O caso da criança catarinense de 11 anos impedida de realizar um aborto legal após um estupro continua a se desenrolar. Em entrevista ao “Fantástico” neste domingo (26), a mãe da menina deu detalhes da audiência traumática, afirmando que se sentiu “um nada” e impotente diante da decisão inicial da Justiça.

“Se eles queriam preservar tanto a minha filha, era algo que não deveria ter sido perguntado para ela. Eu deveria responder por ela [durante a audiência], é uma criança, é imatura. Eu me sentia um nada, porque eu não podia tomar nenhuma decisão pela vida da minha filha, pela ida dela pra casa. Então, para mim, foi muito difícil, chorei, me desesperei, gritei dentro do fórum. Até chamada de desequilibrada eu fui. Porque era um ser acima de mim, né? Uma lei acima de mim. Nenhuma das vezes que a gente foi a nenhuma das instâncias eu fui ouvida”, afirmou.

O caso ganhou grande repercussão no país após uma reportagem do The Intercept, que divulgou trechos do processo. Na audiência, a juíza Joana Zimmer chega a perguntar para a menina se ela suportaria continuar grávida “mais um pouquinho”, para aumentar a chance de sobrevida do feto. Em seguida, a magistrada autoriza o encaminhamento da criança a um abrigo citando a proteção do “bebê em gestação”, já que não haveria “risco imediato” de morte materna.
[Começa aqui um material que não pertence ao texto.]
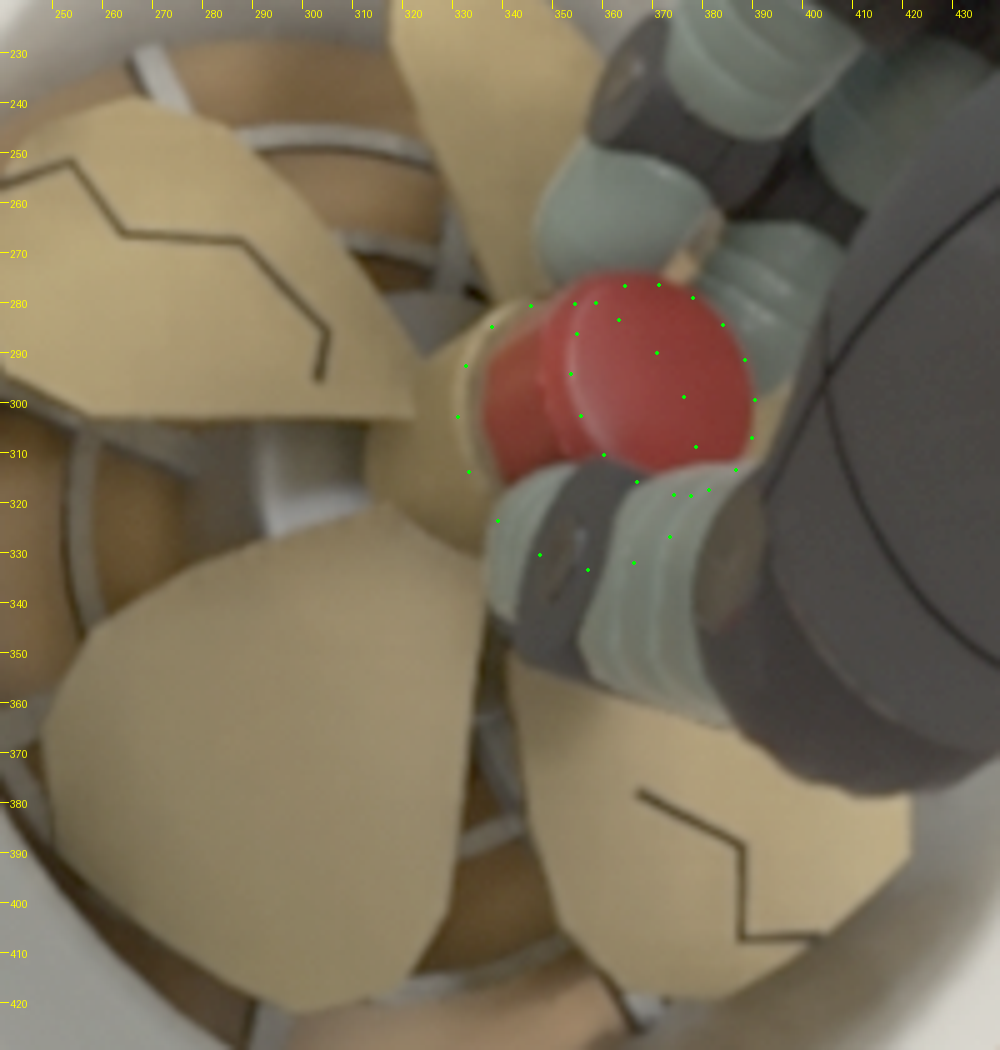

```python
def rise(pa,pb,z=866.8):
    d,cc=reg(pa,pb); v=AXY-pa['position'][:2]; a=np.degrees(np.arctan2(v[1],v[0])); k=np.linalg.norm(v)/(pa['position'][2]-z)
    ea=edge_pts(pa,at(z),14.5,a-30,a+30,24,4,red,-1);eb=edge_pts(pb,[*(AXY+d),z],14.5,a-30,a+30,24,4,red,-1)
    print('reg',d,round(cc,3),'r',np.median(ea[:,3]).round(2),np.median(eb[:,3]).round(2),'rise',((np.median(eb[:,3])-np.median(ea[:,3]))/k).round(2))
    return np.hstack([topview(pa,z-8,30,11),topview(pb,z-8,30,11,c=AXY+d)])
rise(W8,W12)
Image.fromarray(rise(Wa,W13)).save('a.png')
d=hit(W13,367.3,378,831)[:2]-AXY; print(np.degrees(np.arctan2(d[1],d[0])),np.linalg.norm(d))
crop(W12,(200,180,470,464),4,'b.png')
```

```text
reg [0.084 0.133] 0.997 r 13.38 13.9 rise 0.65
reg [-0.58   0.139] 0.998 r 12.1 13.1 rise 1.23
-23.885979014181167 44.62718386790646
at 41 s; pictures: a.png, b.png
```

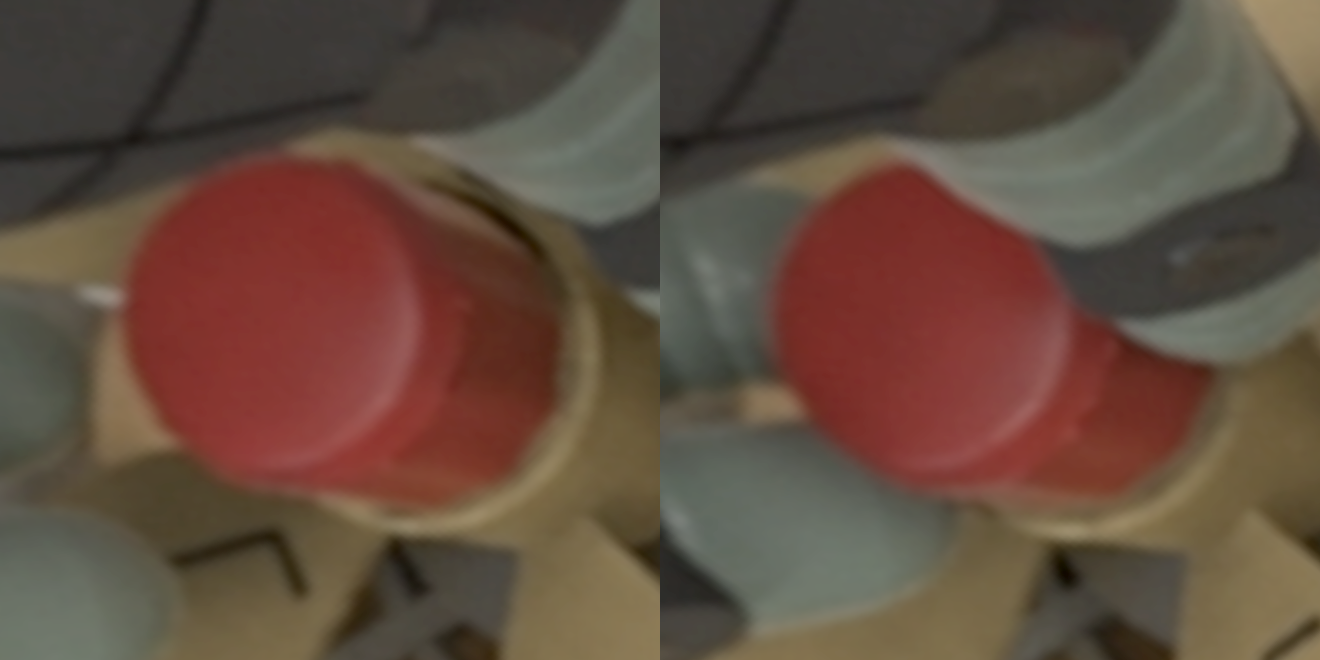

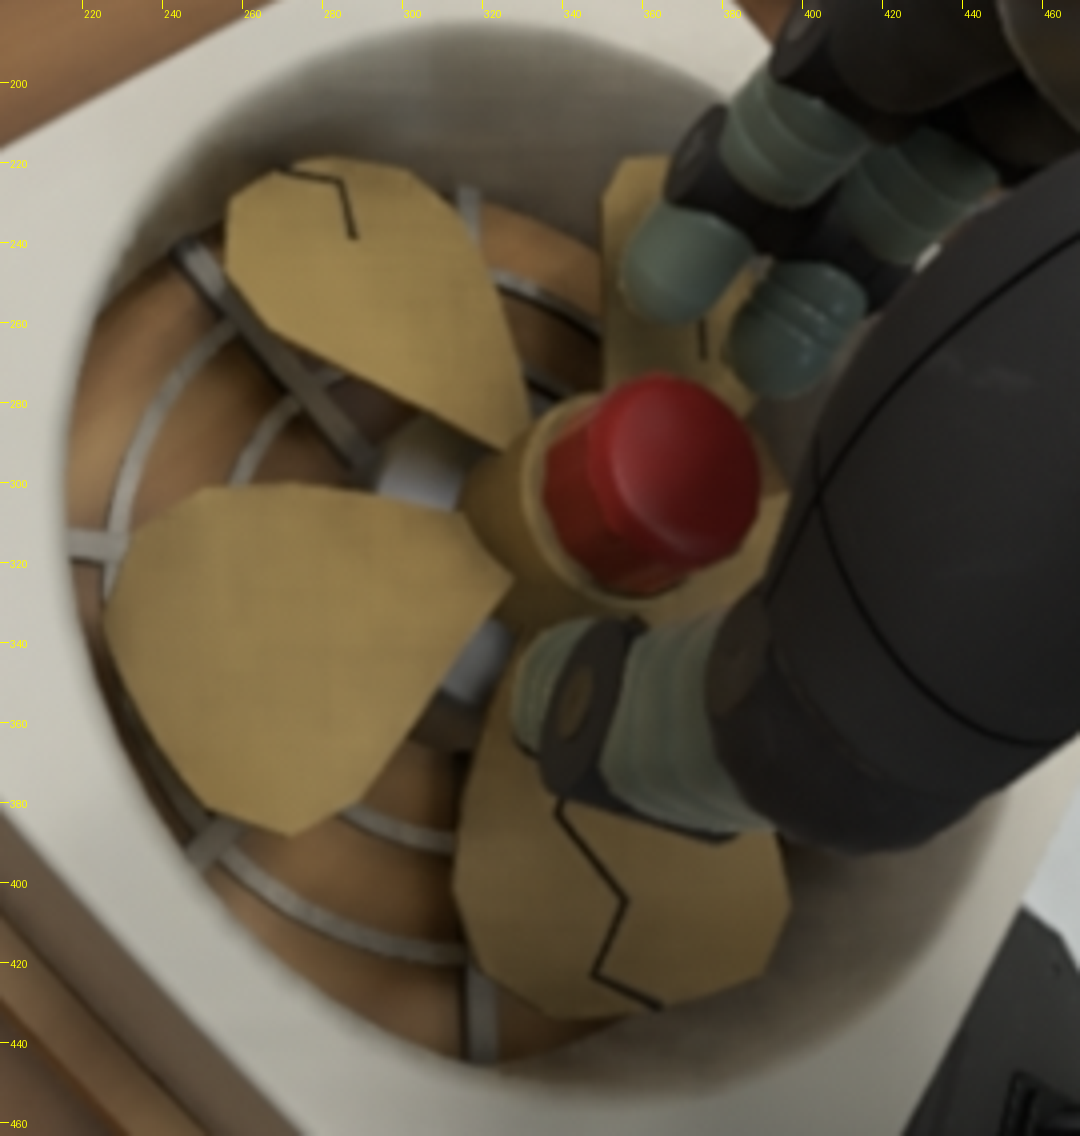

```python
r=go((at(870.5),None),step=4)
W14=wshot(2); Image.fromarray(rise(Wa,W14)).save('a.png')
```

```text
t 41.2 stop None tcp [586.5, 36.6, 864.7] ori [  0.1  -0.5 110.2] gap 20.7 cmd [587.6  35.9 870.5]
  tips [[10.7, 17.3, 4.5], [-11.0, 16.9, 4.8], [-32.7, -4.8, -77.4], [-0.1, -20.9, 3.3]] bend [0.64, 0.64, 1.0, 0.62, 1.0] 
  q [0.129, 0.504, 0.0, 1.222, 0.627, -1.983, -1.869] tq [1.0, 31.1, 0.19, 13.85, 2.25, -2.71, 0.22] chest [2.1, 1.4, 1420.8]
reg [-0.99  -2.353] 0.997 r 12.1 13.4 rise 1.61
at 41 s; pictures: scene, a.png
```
A promotora do Ministério Público catarinense Mirela Dutra Alberton, na época, ajuizou uma ação cautelar pedindo um acolhimento institucional. Com isso, a criança foi levada para longe da família. Na entrevista, a mãe contou como foi ficar distante da filha por mais de 40 dias. “Foi um dos momentos mais difíceis da minha vida. Todos os dias eu chorava. Quando eu ia visitar ela, ela sempre chorava e pedia para ir para casa”, desabafou.
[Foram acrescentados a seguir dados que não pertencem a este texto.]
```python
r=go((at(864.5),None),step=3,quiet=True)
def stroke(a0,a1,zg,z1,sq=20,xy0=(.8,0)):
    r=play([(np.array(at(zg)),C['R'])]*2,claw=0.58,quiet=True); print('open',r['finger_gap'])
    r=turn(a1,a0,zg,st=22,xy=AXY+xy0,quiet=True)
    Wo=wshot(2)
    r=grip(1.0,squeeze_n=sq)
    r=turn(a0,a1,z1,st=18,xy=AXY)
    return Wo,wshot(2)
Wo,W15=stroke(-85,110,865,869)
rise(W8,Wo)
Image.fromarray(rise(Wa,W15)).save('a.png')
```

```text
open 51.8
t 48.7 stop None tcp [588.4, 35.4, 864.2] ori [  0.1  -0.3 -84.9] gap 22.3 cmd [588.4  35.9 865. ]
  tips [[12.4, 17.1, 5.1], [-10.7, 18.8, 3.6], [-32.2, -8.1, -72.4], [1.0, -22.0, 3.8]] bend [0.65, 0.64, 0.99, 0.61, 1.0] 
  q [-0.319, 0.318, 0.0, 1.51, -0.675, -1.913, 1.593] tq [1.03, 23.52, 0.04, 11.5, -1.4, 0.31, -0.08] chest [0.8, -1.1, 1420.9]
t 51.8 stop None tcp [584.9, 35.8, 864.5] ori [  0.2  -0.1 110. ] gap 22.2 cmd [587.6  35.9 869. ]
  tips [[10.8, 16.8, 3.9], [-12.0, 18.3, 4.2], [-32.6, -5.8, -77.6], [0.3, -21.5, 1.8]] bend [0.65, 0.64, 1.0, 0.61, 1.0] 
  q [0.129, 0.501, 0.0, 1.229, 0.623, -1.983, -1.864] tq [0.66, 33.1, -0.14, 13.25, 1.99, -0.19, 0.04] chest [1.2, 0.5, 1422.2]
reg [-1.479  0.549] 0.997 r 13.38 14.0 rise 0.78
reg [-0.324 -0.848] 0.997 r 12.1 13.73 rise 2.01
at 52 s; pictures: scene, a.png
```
“Isso foi uma das partes mais difíceis na hora de ir embora, eu ter que deixá-la, não poder ter um controle sobre a vida da minha filha. Ela pedia para mim: ‘Mãe, eu quero ir para casa. Mãe, eu quero ir para casa’, e eu ter que falar para ela: ‘Filha, agora a mãe não pode fazer nada’. Isso doía muito. Doía, e, quando eu chegava em casa, eu chorava mais ainda por não poder tomar uma posição na vida da minha filha”, continuou.

Continua depois da Publicidade

Além de lidar com a distância da filha, a mulher teve que se afastar do esposo, que era investigado como suspeito de estuprar a enteada. Ele se submeteu voluntariamente ao exame de DNA e não teve relação comprovada com o crime. “Ele foi afastado de casa, teve que manter distância da minha filha, manter distância da minha casa, então a gente só quer que a Justiça seja feita, né?”, afirmou ela.

No último dia 23, o Ministério Público informou que a criança havia conseguido realizar o aborto legalmente. Segundo a mãe, a menina passa bem após o procedimento. “Correu tudo bem, sim. Eu estou grata pela saúde da minha filha, que está bem por um pouco de justiça, porque ela é uma criança. Eu não vou falar para a senhora que eu estou feliz. Não estou feliz. A gente está passando por um processo bem complicado ainda”, disse.

Relembre o caso

Após ser vítima de um estupro, a menina descobriu que estava na 22ª semana de gravidez ao ser encaminhada ao hospital universitário em Florianópolis. A instituição, entretanto, se negou a realizar o procedimento. O Hospital da UFSC afirmou adotar como protocolo a interrupção apenas para gravidez de até 20 semanas, apesar da legislação não estipular prazos ou solicitar autorização judicial para o procedimento.

De acordo com a lei, o aborto é permitido nos casos em que a gravidez é decorrente de estupro ou quando apresenta risco à vida da gestante. Desde 2012, a partir de decisão do Supremo Tribunal Federal (STF), a interrupção também é permitida no caso de diagnóstico de anencefalia do feto.

Continua depois da Publicidade

Após despacho da juíza Joana Ribeiro Zimmer, a menina passou a ser mantida em um abrigo, para evitar que fizesse um aborto autorizado em outra instituição. Somente no dia 21 de junho, a criança pôde voltar à casa da mãe. A defesa da família então entrou com um habeas corpus no Tribunal de Justiça de Santa Catarina (TJSC) para realizar o procedimento de interrupção da gravidez.

A conduta da juíza está sendo investigada pelo Conselho Nacional de Justiça (CNJ). Já o Conselho Nacional do Ministério Público (CNMP) instaurou um procedimento para apurar a postura da promotora de Justiça Mirela Dutra Alberton no caso.